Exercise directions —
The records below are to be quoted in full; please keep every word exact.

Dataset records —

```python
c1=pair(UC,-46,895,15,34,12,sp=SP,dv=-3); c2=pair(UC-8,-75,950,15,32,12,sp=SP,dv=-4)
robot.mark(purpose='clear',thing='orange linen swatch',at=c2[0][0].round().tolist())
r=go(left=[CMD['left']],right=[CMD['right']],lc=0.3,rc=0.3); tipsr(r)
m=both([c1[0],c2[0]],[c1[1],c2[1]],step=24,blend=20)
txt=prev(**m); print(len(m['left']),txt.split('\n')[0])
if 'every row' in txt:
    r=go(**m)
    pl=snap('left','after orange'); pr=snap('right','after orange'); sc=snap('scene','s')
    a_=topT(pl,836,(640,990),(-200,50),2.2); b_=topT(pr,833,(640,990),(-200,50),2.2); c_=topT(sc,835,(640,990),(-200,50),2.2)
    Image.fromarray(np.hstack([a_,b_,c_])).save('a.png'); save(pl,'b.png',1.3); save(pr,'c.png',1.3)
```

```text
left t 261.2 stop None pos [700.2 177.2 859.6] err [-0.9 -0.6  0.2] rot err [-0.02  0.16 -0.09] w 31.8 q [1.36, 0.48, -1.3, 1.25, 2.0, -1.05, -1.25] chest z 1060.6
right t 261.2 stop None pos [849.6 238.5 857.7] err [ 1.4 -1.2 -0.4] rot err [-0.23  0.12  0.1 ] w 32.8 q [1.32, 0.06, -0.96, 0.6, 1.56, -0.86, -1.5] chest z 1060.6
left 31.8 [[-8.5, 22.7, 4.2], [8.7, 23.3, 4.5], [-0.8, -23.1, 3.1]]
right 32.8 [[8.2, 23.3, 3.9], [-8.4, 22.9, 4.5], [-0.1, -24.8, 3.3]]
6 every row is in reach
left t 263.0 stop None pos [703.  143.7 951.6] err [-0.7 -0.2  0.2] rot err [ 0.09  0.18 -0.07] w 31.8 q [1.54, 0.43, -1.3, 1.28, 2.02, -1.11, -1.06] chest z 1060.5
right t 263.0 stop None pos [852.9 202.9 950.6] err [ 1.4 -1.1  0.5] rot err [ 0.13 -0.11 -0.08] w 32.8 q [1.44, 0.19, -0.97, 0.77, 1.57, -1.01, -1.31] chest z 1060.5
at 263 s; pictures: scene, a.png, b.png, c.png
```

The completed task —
```python
c1=pair(UC,-46,895,15,34,12,sp=SP,dv=-3); c2=pair(UC-8,-75,950,15,32,12,sp=SP,dv=-4)
robot.mark(purpose='clear',thing='orange linen swatch',at=c2[0][0].round().tolist())
r=go(left=[CMD['left']],right=[CMD['right']],lc=0.3,rc=0.3); tipsr(r)
m=both([c1[0],c2[0]],[c1[1],c2[1]],step=24,blend=20)
txt=prev(**m); print(len(m['left']),txt.split('\n')[0])
if 'every row' in txt:
    r=go(**m)
    pl=snap('left','after orange'); pr=snap('right','after orange'); sc=snap('scene','s')
    a_=topT(pl,836,(640,990),(-200,50),2.2); b_=topT(pr,833,(640,990),(-200,50),2.2); c_=topT(sc,835,(640,990),(-200,50),2.2)
    Image.fromarray(np.hstack([a_,b_,c_])).save('a.png'); save(pl,'b.png',1.3); save(pr,'c.png',1.3)
```

```text
left t 261.2 stop None pos [700.2 177.2 859.6] err [-0.9 -0.6  0.2] rot err [-0.02  0.16 -0.09] w 31.8 q [1.36, 0.48, -1.3, 1.25, 2.0, -1.05, -1.25] chest z 1060.6
right t 261.2 stop None pos [849.6 238.5 857.7] err [ 1.4 -1.2 -0.4] rot err [-0.23  0.12  0.1 ] w 32.8 q [1.32, 0.06, -0.96, 0.6, 1.56, -0.86, -1.5] chest z 1060.6
left 31.8 [[-8.5, 22.7, 4.2], [8.7, 23.3, 4.5], [-0.8, -23.1, 3.1]]
right 32.8 [[8.2, 23.3, 3.9], [-8.4, 22.9, 4.5], [-0.1, -24.8, 3.3]]
6 every row is in reach
left t 263.0 stop None pos [703.  143.7 951.6] err [-0.7 -0.2  0.2] rot err [ 0.09  0.18 -0.07] w 31.8 q [1.54, 0.43, -1.3, 1.28, 2.02, -1.11, -1.06] chest z 1060.5
right t 263.0 stop None pos [852.9 202.9 950.6] err [ 1.4 -1.1  0.5] rot err [ 0.13 -0.11 -0.08] w 32.8 q [1.44, 0.19, -0.97, 0.77, 1.57, -1.01, -1.31] chest z 1060.5
at 263 s; pictures: scene, a.png, b.png, c.png
```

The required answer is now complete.